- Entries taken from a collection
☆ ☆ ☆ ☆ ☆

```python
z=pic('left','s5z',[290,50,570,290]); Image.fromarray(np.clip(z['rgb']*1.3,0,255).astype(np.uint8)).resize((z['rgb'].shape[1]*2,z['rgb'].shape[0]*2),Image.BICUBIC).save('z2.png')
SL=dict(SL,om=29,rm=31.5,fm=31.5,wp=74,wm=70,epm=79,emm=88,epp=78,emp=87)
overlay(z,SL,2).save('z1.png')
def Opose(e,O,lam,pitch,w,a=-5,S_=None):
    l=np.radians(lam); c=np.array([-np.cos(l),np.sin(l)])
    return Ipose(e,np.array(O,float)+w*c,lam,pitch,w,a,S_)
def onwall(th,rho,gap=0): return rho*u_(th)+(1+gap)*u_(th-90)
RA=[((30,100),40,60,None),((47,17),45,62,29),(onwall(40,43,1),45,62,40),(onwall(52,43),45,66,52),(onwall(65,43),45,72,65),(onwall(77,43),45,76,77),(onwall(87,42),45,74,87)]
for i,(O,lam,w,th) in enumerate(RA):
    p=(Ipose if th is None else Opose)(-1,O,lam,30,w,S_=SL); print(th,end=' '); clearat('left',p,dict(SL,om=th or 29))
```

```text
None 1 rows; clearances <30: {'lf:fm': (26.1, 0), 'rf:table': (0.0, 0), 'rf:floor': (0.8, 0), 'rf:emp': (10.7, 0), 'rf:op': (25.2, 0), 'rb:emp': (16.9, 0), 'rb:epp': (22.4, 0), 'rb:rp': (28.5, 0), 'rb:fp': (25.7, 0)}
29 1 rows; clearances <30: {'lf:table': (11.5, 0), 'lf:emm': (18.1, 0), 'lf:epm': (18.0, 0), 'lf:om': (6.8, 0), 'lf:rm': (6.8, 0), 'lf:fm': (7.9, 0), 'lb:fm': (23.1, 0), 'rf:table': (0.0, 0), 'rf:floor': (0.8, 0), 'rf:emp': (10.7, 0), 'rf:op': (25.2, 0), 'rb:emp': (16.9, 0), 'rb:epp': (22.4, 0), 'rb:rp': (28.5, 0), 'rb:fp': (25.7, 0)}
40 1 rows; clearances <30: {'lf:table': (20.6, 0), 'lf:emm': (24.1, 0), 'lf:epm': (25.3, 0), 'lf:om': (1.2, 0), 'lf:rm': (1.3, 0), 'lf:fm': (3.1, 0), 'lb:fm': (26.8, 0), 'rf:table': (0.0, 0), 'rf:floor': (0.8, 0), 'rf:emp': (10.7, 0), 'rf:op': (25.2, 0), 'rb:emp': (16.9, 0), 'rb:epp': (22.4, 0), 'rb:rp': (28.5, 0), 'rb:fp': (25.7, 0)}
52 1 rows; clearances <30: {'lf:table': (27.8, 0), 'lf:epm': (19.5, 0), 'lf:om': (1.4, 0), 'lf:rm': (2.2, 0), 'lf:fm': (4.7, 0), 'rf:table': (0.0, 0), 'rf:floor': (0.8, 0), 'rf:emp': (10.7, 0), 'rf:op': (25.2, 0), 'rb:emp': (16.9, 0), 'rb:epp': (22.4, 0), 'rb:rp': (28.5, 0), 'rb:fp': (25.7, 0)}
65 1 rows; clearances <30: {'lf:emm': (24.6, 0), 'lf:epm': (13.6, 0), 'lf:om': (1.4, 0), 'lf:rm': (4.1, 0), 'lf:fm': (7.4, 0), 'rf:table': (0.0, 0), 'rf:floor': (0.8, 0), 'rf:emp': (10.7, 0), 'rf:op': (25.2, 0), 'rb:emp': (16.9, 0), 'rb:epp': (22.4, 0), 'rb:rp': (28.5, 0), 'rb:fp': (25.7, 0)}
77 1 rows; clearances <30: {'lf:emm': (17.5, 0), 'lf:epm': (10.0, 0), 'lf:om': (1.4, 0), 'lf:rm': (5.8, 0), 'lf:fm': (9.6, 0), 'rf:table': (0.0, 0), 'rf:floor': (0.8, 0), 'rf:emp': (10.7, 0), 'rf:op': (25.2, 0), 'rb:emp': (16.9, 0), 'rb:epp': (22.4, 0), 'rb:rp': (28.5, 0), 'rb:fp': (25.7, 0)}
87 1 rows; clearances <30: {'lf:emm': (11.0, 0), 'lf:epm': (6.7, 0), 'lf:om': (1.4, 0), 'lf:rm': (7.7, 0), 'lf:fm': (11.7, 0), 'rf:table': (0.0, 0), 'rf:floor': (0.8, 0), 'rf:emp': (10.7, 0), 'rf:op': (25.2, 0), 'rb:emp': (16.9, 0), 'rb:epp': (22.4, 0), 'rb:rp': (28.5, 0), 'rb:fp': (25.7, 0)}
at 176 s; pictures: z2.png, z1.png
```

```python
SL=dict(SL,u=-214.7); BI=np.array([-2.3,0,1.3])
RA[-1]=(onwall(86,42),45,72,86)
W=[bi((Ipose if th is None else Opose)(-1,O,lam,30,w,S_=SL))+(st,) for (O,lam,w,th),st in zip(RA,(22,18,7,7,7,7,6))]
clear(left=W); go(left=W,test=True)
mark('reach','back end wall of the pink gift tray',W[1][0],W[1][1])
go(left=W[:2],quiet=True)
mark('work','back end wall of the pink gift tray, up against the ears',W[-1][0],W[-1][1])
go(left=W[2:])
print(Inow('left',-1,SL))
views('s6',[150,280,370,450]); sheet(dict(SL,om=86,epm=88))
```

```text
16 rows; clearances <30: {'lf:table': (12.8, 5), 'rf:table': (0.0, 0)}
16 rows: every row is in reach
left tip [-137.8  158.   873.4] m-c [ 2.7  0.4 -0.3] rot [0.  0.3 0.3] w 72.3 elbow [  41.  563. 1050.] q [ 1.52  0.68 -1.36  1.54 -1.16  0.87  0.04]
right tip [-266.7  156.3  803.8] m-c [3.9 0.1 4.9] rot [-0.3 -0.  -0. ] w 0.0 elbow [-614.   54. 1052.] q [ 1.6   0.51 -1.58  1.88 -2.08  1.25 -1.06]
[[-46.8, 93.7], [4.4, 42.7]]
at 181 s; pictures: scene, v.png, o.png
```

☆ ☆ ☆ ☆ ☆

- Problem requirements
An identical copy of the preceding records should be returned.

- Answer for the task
```python
z=pic('left','s5z',[290,50,570,290]); Image.fromarray(np.clip(z['rgb']*1.3,0,255).astype(np.uint8)).resize((z['rgb'].shape[1]*2,z['rgb'].shape[0]*2),Image.BICUBIC).save('z2.png')
SL=dict(SL,om=29,rm=31.5,fm=31.5,wp=74,wm=70,epm=79,emm=88,epp=78,emp=87)
overlay(z,SL,2).save('z1.png')
def Opose(e,O,lam,pitch,w,a=-5,S_=None):
    l=np.radians(lam); c=np.array([-np.cos(l),np.sin(l)])
    return Ipose(e,np.array(O,float)+w*c,lam,pitch,w,a,S_)
def onwall(th,rho,gap=0): return rho*u_(th)+(1+gap)*u_(th-90)
RA=[((30,100),40,60,None),((47,17),45,62,29),(onwall(40,43,1),45,62,40),(onwall(52,43),45,66,52),(onwall(65,43),45,72,65),(onwall(77,43),45,76,77),(onwall(87,42),45,74,87)]
for i,(O,lam,w,th) in enumerate(RA):
    p=(Ipose if th is None else Opose)(-1,O,lam,30,w,S_=SL); print(th,end=' '); clearat('left',p,dict(SL,om=th or 29))
```

```text
None 1 rows; clearances <30: {'lf:fm': (26.1, 0), 'rf:table': (0.0, 0), 'rf:floor': (0.8, 0), 'rf:emp': (10.7, 0), 'rf:op': (25.2, 0), 'rb:emp': (16.9, 0), 'rb:epp': (22.4, 0), 'rb:rp': (28.5, 0), 'rb:fp': (25.7, 0)}
29 1 rows; clearances <30: {'lf:table': (11.5, 0), 'lf:emm': (18.1, 0), 'lf:epm': (18.0, 0), 'lf:om': (6.8, 0), 'lf:rm': (6.8, 0), 'lf:fm': (7.9, 0), 'lb:fm': (23.1, 0), 'rf:table': (0.0, 0), 'rf:floor': (0.8, 0), 'rf:emp': (10.7, 0), 'rf:op': (25.2, 0), 'rb:emp': (16.9, 0), 'rb:epp': (22.4, 0), 'rb:rp': (28.5, 0), 'rb:fp': (25.7, 0)}
40 1 rows; clearances <30: {'lf:table': (20.6, 0), 'lf:emm': (24.1, 0), 'lf:epm': (25.3, 0), 'lf:om': (1.2, 0), 'lf:rm': (1.3, 0), 'lf:fm': (3.1, 0), 'lb:fm': (26.8, 0), 'rf:table': (0.0, 0), 'rf:floor': (0.8, 0), 'rf:emp': (10.7, 0), 'rf:op': (25.2, 0), 'rb:emp': (16.9, 0), 'rb:epp': (22.4, 0), 'rb:rp': (28.5, 0), 'rb:fp': (25.7, 0)}
52 1 rows; clearances <30: {'lf:table': (27.8, 0), 'lf:epm': (19.5, 0), 'lf:om': (1.4, 0), 'lf:rm': (2.2, 0), 'lf:fm': (4.7, 0), 'rf:table': (0.0, 0), 'rf:floor': (0.8, 0), 'rf:emp': (10.7, 0), 'rf:op': (25.2, 0), 'rb:emp': (16.9, 0), 'rb:epp': (22.4, 0), 'rb:rp': (28.5, 0), 'rb:fp': (25.7, 0)}
65 1 rows; clearances <30: {'lf:emm': (24.6, 0), 'lf:epm': (13.6, 0), 'lf:om': (1.4, 0), 'lf:rm': (4.1, 0), 'lf:fm': (7.4, 0), 'rf:table': (0.0, 0), 'rf:floor': (0.8, 0), 'rf:emp': (10.7, 0), 'rf:op': (25.2, 0), 'rb:emp': (16.9, 0), 'rb:epp': (22.4, 0), 'rb:rp': (28.5, 0), 'rb:fp': (25.7, 0)}
77 1 rows; clearances <30: {'lf:emm': (17.5, 0), 'lf:epm': (10.0, 0), 'lf:om': (1.4, 0), 'lf:rm': (5.8, 0), 'lf:fm': (9.6, 0), 'rf:table': (0.0, 0), 'rf:floor': (0.8, 0), 'rf:emp': (10.7, 0), 'rf:op': (25.2, 0), 'rb:emp': (16.9, 0), 'rb:epp': (22.4, 0), 'rb:rp': (28.5, 0), 'rb:fp': (25.7, 0)}
87 1 rows; clearances <30: {'lf:emm': (11.0, 0), 'lf:epm': (6.7, 0), 'lf:om': (1.4, 0), 'lf:rm': (7.7, 0), 'lf:fm': (11.7, 0), 'rf:table': (0.0, 0), 'rf:floor': (0.8, 0), 'rf:emp': (10.7, 0), 'rf:op': (25.2, 0), 'rb:emp': (16.9, 0), 'rb:epp': (22.4, 0), 'rb:rp': (28.5, 0), 'rb:fp': (25.7, 0)}
at 176 s; pictures: z2.png, z1.png
```

```python
SL=dict(SL,u=-214.7); BI=np.array([-2.3,0,1.3])
RA[-1]=(onwall(86,42),45,72,86)
W=[bi((Ipose if th is None else Opose)(-1,O,lam,30,w,S_=SL))+(st,) for (O,lam,w,th),st in zip(RA,(22,18,7,7,7,7,6))]
clear(left=W); go(left=W,test=True)
mark('reach','back end wall of the pink gift tray',W[1][0],W[1][1])
go(left=W[:2],quiet=True)
mark('work','back end wall of the pink gift tray, up against the ears',W[-1][0],W[-1][1])
go(left=W[2:])
print(Inow('left',-1,SL))
views('s6',[150,280,370,450]); sheet(dict(SL,om=86,epm=88))
```

```text
16 rows; clearances <30: {'lf:table': (12.8, 5), 'rf:table': (0.0, 0)}
16 rows: every row is in reach
left tip [-137.8  158.   873.4] m-c [ 2.7  0.4 -0.3] rot [0.  0.3 0.3] w 72.3 elbow [  41.  563. 1050.] q [ 1.52  0.68 -1.36  1.54 -1.16  0.87  0.04]
right tip [-266.7  156.3  803.8] m-c [3.9 0.1 4.9] rot [-0.3 -0.  -0. ] w 0.0 elbow [-614.   54. 1052.] q [ 1.6   0.51 -1.58  1.88 -2.08  1.25 -1.06]
[[-46.8, 93.7], [4.4, 42.7]]
at 181 s; pictures: scene, v.png, o.png
```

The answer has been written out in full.